Tarifas de Trump: Brasil é o maior perdedor; UE e China reagem
Donald Trump impôs novas tarifas a 60 países, alegando combate ao trabalho forçado. O Brasil é apontado como o maior perdedor, com aumento significativo em suas tarifas efetivas. A União Europeia e a China reagiram com críticas, enquanto o Brasil considera medidas de reciprocidade.

O ex-presidente dos Estados Unidos, Donald Trump, implementou uma nova estratégia de tarifas, impondo sobretaxas a cerca de 60 economias sob a alegação de falhas no combate ao trabalho forçado. A medida, que visa substituir uma tarifa anterior que expirou, reflete a filosofia de Trump de priorizar a produção nacional em detrimento do consumo de produtos estrangeiros. Essa política tarifária, no entanto, tem dividido o cenário comercial global, com alguns países se beneficiando e outros sofrendo impactos negativos significativos.
## Brasil Sofre o Maior Impacto
No rol de países afetados, o Brasil se destaca como o maior perdedor. Uma análise do Financial Times, citada na fonte, indica que enquanto algumas nações europeias, como França, Reino Unido, Alemanha e Espanha, viram suas taxas efetivas diminuírem, o Brasil experimentou o maior salto. Segundo o Global Trade Alert (GTA), uma iniciativa suíça de monitoramento do comércio exterior, a tarifa efetiva sobre produtos brasileiros subiu para 18,89%, um aumento de 17,7 pontos percentuais desde o fim do mandato de Joe Biden. Essa elevação é superior à registrada pela China no mesmo período. O governo brasileiro, por meio de nota, criticou a decisão, afirmando que o Escritório do Representante de Comércio dos EUA (USTR) "optou por manipular tema caro aos direitos humanos e à luta dos trabalhadores em todo o mundo". O Brasil considera a possibilidade de acionar a Lei de Reciprocidade.
## Reações Internacionais e Contexto da Semana
A União Europeia classificou o anúncio como uma "surpresa negativa" e manifestou intenção de pedir esclarecimentos a Washington. Kaja Kallas, chefe da diplomacia do bloco, contestou as acusações, afirmando que as leis trabalhistas europeias garantem boas condições e férias remuneradas, o que, segundo ela, não encontra respaldo nas alegações americanas. Trump também ameaçou investigar o bloco após uma multa de US$ 1 bilhão aplicada ao Google por violação da Lei de Mercados Digitais. A China, alvo frequente de políticas americanas, limitou-se a declarar oposição às tarifas unilaterais, sem indicar retaliações imediatas, mas a expectativa é de negociações em encontros futuros.
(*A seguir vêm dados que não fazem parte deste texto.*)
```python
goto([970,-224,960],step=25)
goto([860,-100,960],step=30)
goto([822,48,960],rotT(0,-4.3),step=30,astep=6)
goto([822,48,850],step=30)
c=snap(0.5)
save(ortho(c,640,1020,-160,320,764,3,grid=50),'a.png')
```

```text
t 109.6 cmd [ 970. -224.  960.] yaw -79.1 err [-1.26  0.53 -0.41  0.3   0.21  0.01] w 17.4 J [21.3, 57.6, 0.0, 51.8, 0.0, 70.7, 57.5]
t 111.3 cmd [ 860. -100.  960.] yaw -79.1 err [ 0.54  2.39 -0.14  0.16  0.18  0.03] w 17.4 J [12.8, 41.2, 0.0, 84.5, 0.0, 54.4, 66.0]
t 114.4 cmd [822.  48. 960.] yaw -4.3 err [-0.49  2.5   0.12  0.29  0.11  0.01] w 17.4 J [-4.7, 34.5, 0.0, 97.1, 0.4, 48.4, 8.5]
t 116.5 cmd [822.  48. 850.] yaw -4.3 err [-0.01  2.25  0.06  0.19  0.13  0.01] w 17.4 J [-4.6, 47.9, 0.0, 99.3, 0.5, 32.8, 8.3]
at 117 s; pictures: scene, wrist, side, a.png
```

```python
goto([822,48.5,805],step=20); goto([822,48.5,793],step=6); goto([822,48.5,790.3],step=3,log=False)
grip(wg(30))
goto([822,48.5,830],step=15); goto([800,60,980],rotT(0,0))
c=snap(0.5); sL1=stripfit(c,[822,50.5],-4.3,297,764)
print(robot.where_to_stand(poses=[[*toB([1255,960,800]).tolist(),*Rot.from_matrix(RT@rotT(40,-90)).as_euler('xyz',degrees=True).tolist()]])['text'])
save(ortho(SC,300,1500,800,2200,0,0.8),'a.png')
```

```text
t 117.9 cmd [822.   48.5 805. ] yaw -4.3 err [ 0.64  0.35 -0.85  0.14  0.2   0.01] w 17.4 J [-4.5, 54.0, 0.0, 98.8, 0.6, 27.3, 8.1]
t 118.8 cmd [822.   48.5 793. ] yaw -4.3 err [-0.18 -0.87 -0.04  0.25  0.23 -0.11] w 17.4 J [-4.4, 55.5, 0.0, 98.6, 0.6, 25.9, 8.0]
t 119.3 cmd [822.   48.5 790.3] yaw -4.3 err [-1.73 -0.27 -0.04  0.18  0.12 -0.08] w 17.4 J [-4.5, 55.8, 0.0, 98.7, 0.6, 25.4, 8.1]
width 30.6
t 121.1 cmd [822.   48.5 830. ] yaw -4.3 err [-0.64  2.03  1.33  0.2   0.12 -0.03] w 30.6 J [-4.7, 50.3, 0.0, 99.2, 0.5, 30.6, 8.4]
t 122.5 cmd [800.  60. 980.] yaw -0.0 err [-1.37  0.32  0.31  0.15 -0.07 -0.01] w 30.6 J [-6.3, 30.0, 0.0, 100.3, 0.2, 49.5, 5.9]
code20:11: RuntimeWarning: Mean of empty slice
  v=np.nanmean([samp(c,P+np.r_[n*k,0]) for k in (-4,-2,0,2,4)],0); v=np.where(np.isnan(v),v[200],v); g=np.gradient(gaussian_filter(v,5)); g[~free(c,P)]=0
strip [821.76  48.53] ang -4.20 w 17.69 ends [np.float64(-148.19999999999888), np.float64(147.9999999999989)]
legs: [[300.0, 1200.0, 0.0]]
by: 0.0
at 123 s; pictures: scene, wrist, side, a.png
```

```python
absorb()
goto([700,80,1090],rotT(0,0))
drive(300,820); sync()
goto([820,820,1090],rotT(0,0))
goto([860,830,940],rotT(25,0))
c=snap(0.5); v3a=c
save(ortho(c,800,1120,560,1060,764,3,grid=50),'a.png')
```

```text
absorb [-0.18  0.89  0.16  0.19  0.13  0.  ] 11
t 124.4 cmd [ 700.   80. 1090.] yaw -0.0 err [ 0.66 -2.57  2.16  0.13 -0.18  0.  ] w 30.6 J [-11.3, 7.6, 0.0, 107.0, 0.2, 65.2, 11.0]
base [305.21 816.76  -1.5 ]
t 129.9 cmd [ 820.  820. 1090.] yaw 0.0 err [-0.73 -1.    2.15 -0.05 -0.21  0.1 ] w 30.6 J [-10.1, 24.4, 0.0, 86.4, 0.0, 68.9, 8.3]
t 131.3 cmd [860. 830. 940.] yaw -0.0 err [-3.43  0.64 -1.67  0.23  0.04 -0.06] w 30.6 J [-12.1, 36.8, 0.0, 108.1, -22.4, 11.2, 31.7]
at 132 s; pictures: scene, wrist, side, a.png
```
O Canadá e o Japão também expressaram descontentamento com as novas medidas, buscando garantias de que as tarifas estejam em conformidade com acordos comerciais prévios.
Esta rodada de tarifas faz parte de uma "semana de anúncios em série", que incluiu sobretaxas sobre produtos brasileiros a partir de 15 de um mês anterior, tarifas sobre itens canadenses e sobretaxas em genéricos, com um anúncio tarifário a cada dois dias. A justificativa americana para as sobretaxas é que a importação de produtos de países com práticas de trabalho forçado cria uma competição desleal para os fabricantes locais.